Editorial: How can the L.A. Zoo and its fundraising arm end their feud?
For six decades, the Greater Los Angeles Zoo Assn., known as GLAZA, has been the nonprofit fundraising arm of the Los Angeles Zoo.
Now it wants to break up with the zoo.
GLAZA, with its professional administrative staff and more than two dozen trustees drawn from business, philanthropy, the arts and other fields, has raised tens of millions over the years for the zoo. It also does marketing and oversees the extensive volunteer program.
The zoo, a city agency, is headed by a chief executive and director — currently Denise Verret — who answers to the mayor and the City Council.
There have been rifts before. GLAZA has walked away from contracts talks with the zoo before but eventually worked things out. GLAZA trustees often have strong ideas about how all those funds they worked hard to raise — and contributed themselves — should be used. And, of course, the chief executive of the zoo has specific ideas about how to run the zoo. Currently Verret is also serving as chair of the board of the Assn. of Zoos and Aquariums, the accrediting agency for zoos mostly in North America. No one in this mix is shy about expressing opinions.
But then the zoo, prompted by a desire for what it called more transparency and fairness, put out a request for proposals for the job (or rather, jobs, plural) that GLAZA had been doing. Essentially the zoo put GLAZA’s various roles out to bid — and encouraged GLAZA to compete for them.

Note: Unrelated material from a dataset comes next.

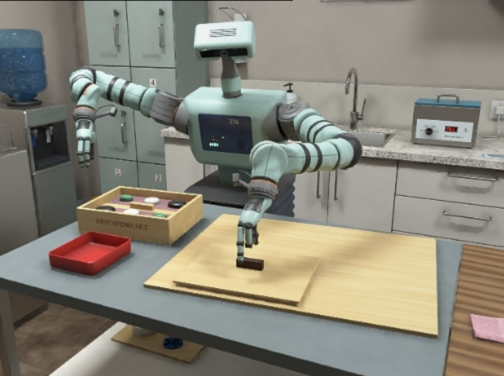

That didn’t go over well. GLAZA officials, already upset by restrictions in its current agreement with the city, balked. In October, the chair of the trustees wrote a letter to Mayor Karen Bass telling her that GLAZA would not vie for a position and when its current agreement was up at the end of June 2025, so, too, would the partnership with the zoo end.
“Sending this letter to you brings us no joy,” wrote the chair, Erika Aronson Stern. She said the fact that the city decided to take all of GLAZA’s responsibilities for the last 60 years “and carve them into six, distinct separate categories is a very clear sign that the City has no interest in continuing our overarching partnership.”

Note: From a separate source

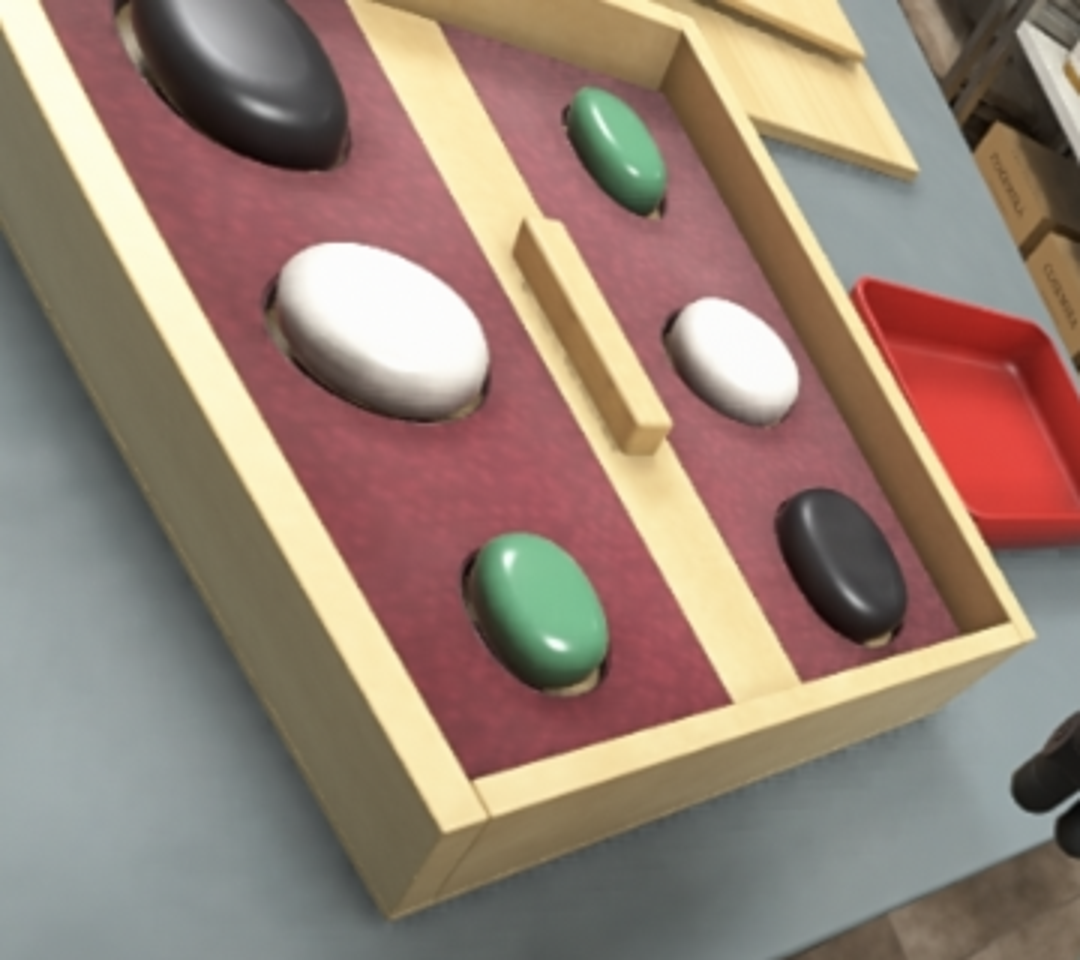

Then GLAZA went rogue — or so the city basically contends in a breach-of-contract lawsuit it filed against GLAZA late last month.

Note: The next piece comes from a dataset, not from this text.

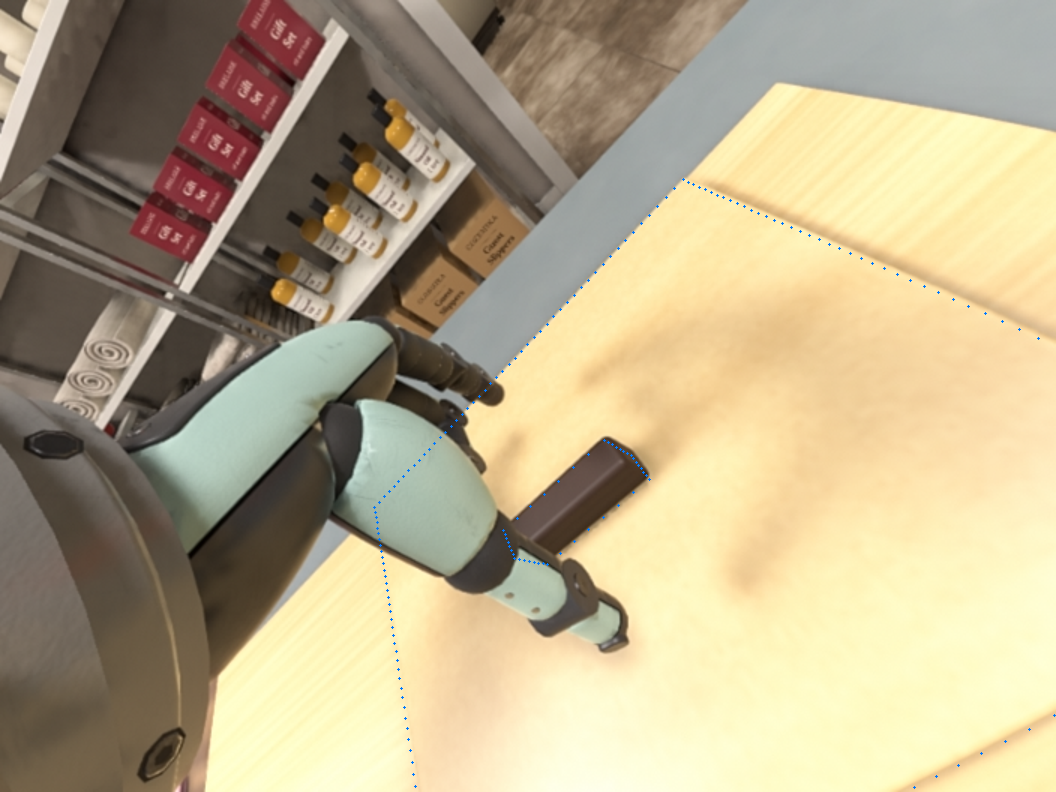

GLAZA amended its articles of incorporation to allow it to distribute funds to “organizations other than the Zoo if GLAZA winds down or dissolves” even though GLAZA was only ever supposed to be raising funds for the L.A. Zoo, the lawsuit contends.
GLAZA has also refused to turn over donor information, the suit says. More alarming, according to the suit, is that GLAZA claimed in a letter to the zoo that it would control the endowment for which it raised funds even after it ended its agreement with the city next summer. The zoo estimates GLAZA has nearly $49 million under its control. Among other things, the city wants at least that much in damages.
And on top of all that, GLAZA “unilaterally” canceled the zoo’s signature annual fundraising gala, the Beastly Ball, for June 2025. The zoo says it expected to reap $975,000 from the event this year.
GLAZA says in response that there was little enthusiasm for it this year and that it wouldn’t be worth putting on the event.
Some of the concerns outlined in the city’s lawsuit were stated in a Nov. 8 letter from the city attorney’s office to the GLAZA chair. In a Dec. 6 letter, a lawyer for GLAZA responded that “it was with great sadness and surprise when GLAZA received the City’s November 8 letter accusing GLAZA of multiple acts of wrongdoing, including breach of fiduciary duty and financial misappropriation.”
Among other things, the association argues that it is keeping control of the restricted funds — that are donated for specific exhibits or projects — only to make sure they get used for the donors’ intended purposes. The lawyer also contends that GLAZA is an independent organization, “not a department of the City or under City management or control,” and that neither the city nor the zoo has control over the Endowment Fund. “Given the duties GLAZA owes to its donors, GLAZA will continue to manage the Endowment Fund,” the lawyer wrote.
OK, this is a fight between smart people who all care about the zoo. That’s understandable — to a point. But at the end of the day, the L.A. Zoo needs to be able to run the zoo as its managers see fit. This is a very challenging time for zoo managers in general and this one in particular. Parts of the zoo are outdated and need overhaul — which a new Vision Plan is designed to address. Additionally, the zoo is under attack by opponents of elephant-keeping. And the zoo will need to address that at some point. Maybe it’s time to stop keeping elephants in enclosures, given that in the wild they walk miles and miles each day.
The bottom line is that the zoo needs a dedicated and robust fundraising team for its future projects. And that team needs to be on board with what the zoo chief executive decides. For as long as they are in conflict, the zoo and the public are not being served.